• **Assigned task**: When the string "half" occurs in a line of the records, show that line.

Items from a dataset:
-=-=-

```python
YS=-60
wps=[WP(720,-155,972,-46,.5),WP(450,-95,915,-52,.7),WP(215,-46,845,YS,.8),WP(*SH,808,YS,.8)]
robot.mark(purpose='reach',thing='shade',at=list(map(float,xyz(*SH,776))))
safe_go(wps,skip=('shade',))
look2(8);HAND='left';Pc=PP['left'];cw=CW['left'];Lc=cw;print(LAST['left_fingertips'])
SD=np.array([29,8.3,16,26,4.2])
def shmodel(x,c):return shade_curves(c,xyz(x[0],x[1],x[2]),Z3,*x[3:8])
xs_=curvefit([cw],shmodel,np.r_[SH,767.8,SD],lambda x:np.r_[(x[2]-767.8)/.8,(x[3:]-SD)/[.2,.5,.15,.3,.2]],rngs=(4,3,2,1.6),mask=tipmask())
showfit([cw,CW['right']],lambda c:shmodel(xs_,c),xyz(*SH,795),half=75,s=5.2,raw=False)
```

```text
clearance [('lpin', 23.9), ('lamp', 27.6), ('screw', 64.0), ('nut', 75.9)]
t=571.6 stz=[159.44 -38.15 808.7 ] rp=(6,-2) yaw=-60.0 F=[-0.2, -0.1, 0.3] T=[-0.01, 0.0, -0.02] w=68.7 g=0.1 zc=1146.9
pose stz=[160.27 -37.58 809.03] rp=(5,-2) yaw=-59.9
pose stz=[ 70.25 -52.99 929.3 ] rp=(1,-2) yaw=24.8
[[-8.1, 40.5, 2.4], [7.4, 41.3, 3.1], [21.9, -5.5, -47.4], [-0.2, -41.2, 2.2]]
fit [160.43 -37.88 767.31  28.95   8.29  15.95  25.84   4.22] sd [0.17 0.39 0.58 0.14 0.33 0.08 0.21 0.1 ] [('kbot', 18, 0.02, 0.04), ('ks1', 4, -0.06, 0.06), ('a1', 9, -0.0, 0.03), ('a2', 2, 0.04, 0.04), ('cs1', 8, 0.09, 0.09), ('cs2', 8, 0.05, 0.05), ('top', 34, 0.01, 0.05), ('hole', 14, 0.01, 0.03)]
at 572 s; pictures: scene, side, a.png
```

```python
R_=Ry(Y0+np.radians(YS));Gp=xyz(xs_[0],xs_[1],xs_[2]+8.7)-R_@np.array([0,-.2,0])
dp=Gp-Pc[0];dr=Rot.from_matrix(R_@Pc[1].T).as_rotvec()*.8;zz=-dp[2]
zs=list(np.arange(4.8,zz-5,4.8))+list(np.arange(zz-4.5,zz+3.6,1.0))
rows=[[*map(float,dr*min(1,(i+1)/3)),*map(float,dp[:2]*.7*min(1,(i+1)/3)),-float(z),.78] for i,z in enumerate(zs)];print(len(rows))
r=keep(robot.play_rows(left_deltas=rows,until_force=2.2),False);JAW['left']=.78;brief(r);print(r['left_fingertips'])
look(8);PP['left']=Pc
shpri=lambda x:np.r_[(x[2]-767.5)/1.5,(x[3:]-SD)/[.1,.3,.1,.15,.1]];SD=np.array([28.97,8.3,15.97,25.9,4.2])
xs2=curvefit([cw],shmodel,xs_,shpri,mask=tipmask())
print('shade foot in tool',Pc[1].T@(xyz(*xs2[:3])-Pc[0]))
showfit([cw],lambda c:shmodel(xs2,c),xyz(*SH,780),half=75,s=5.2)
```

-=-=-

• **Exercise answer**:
showfit([cw,CW['right']],lambda c:shmodel(xs_,c),xyz(*SH,795),half=75,s=5.2,raw=False)
showfit([cw],lambda c:shmodel(xs2,c),xyz(*SH,780),half=75,s=5.2)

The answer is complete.